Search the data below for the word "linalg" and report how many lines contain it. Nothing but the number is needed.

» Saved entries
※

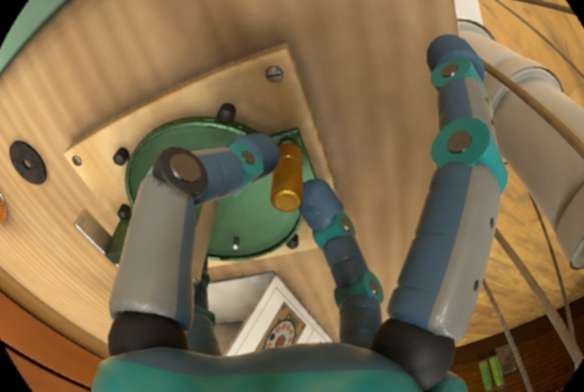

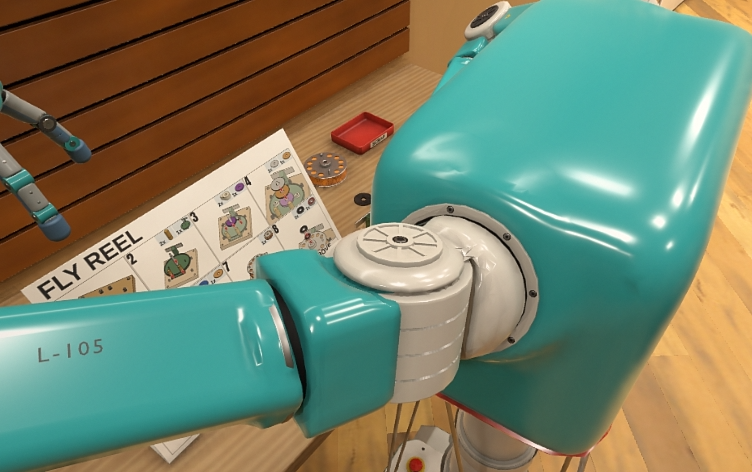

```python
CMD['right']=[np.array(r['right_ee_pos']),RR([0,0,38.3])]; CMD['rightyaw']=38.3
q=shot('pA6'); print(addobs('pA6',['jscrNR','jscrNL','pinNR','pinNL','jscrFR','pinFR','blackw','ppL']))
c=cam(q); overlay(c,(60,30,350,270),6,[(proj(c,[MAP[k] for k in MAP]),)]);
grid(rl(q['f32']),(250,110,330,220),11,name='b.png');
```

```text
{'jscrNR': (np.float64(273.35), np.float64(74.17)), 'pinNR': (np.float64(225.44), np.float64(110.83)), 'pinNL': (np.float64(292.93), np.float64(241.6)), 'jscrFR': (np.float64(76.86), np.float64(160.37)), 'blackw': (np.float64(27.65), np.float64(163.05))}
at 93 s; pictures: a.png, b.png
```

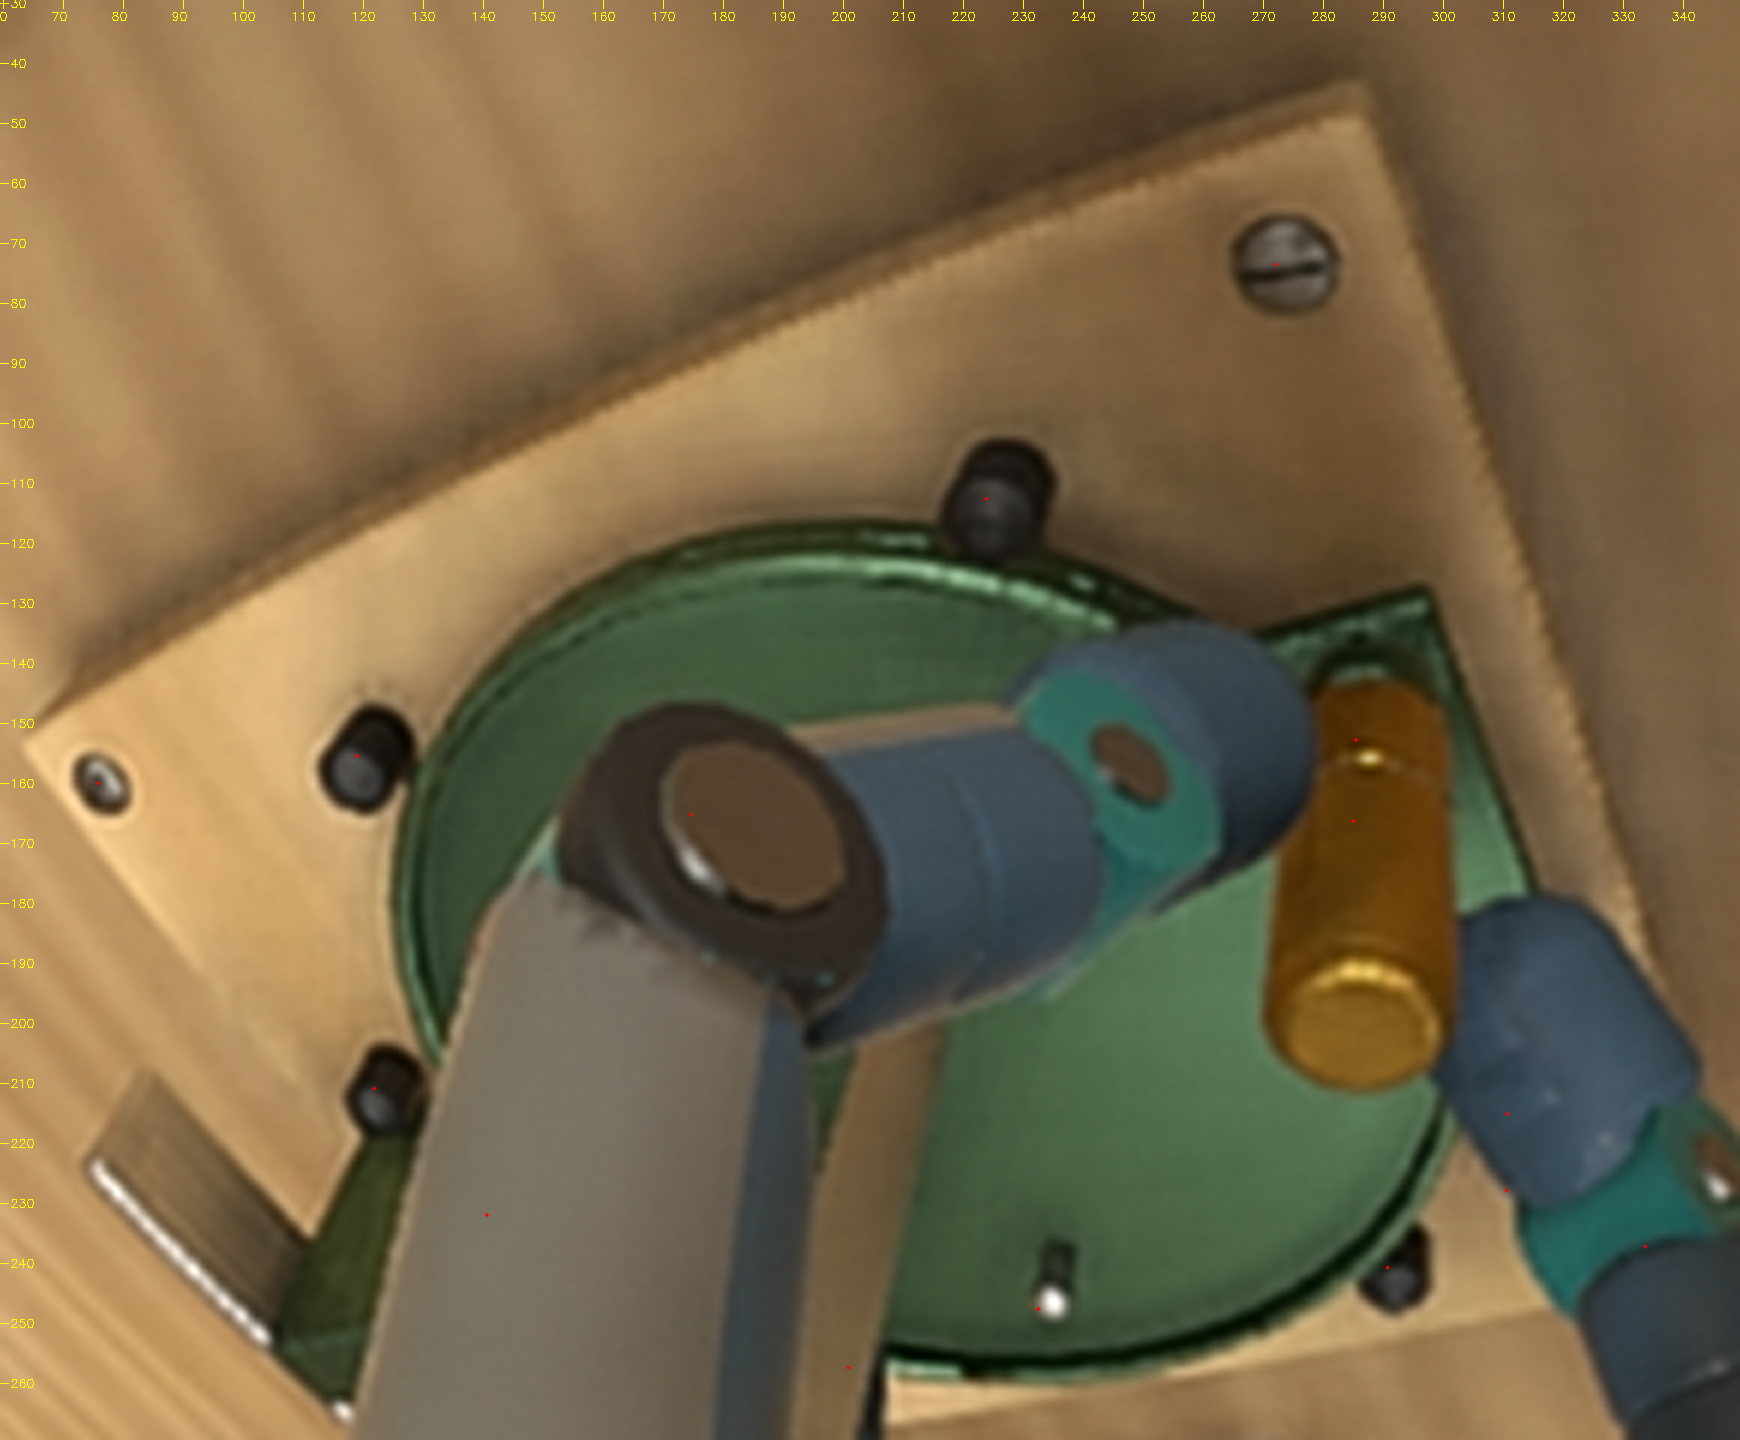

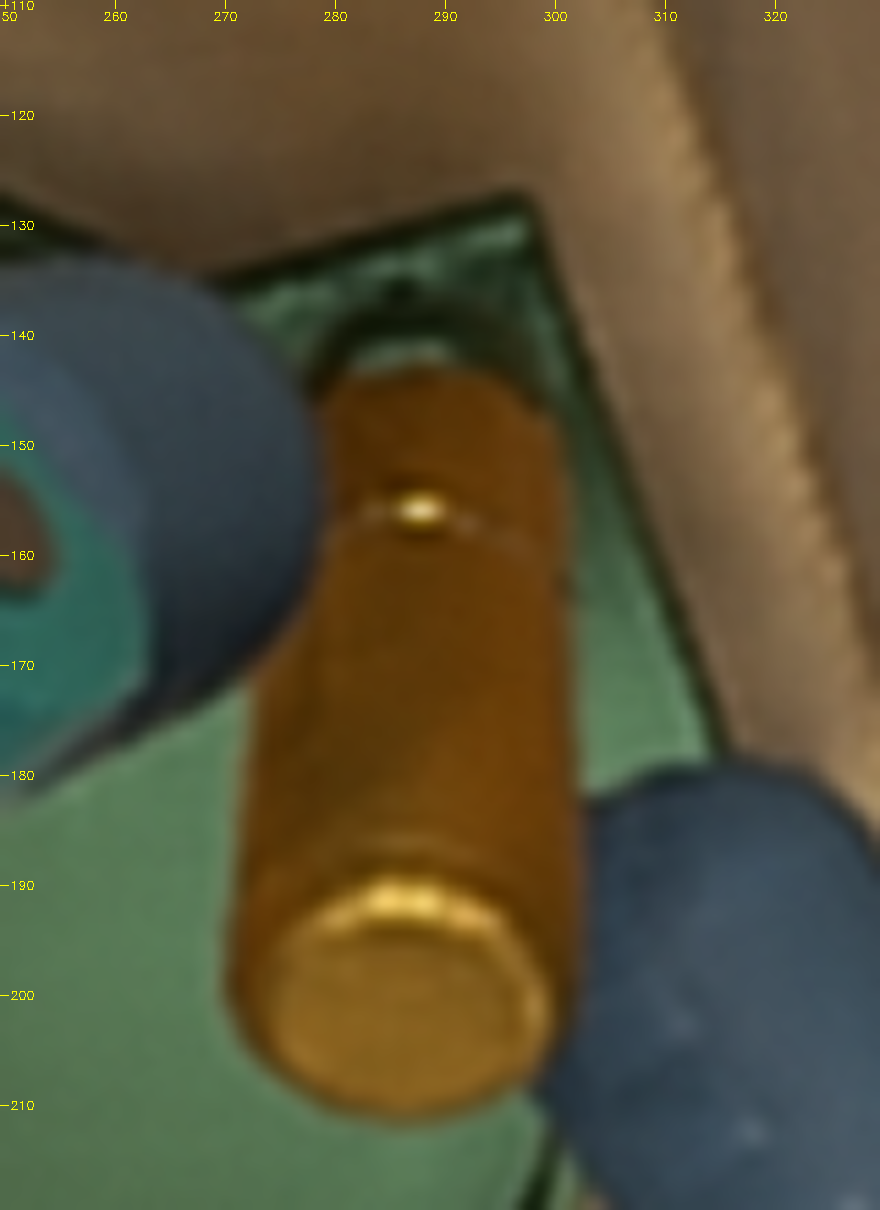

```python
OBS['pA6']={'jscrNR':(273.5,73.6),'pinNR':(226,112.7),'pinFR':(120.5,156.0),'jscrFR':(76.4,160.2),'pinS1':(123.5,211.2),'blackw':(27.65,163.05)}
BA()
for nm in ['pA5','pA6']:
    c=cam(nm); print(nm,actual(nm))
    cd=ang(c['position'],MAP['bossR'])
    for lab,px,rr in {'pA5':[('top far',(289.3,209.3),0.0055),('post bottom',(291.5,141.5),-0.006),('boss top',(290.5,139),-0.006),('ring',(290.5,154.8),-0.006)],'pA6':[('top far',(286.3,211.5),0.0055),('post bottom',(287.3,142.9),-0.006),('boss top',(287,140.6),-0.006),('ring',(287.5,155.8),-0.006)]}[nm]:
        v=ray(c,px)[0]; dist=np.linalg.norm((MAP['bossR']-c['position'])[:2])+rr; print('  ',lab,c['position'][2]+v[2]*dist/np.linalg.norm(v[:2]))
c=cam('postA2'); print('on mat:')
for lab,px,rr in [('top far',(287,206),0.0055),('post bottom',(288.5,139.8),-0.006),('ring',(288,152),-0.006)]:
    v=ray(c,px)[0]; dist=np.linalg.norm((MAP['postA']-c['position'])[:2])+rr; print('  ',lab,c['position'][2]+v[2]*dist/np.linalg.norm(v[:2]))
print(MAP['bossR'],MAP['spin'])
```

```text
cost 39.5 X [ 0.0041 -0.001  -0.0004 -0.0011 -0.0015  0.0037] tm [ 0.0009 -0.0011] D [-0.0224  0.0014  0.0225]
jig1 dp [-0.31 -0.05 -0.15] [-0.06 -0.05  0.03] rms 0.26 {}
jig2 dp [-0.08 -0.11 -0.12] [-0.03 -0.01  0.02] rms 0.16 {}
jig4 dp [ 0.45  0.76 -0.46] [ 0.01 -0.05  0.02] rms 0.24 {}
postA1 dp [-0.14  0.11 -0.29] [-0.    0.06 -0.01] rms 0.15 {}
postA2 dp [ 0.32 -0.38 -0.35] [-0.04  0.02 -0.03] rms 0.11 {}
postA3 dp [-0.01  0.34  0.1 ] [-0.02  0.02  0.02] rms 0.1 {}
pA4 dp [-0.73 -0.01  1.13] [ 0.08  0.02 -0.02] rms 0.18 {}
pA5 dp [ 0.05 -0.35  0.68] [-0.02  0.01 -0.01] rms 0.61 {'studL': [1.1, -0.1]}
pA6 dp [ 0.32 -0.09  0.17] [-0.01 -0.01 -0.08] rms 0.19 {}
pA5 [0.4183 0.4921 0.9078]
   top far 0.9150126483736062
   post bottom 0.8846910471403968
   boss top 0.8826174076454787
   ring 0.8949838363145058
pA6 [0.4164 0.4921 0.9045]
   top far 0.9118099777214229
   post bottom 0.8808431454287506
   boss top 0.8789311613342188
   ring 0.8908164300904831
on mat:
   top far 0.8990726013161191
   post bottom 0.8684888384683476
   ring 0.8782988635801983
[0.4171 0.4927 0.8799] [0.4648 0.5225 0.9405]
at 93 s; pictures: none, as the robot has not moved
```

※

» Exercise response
2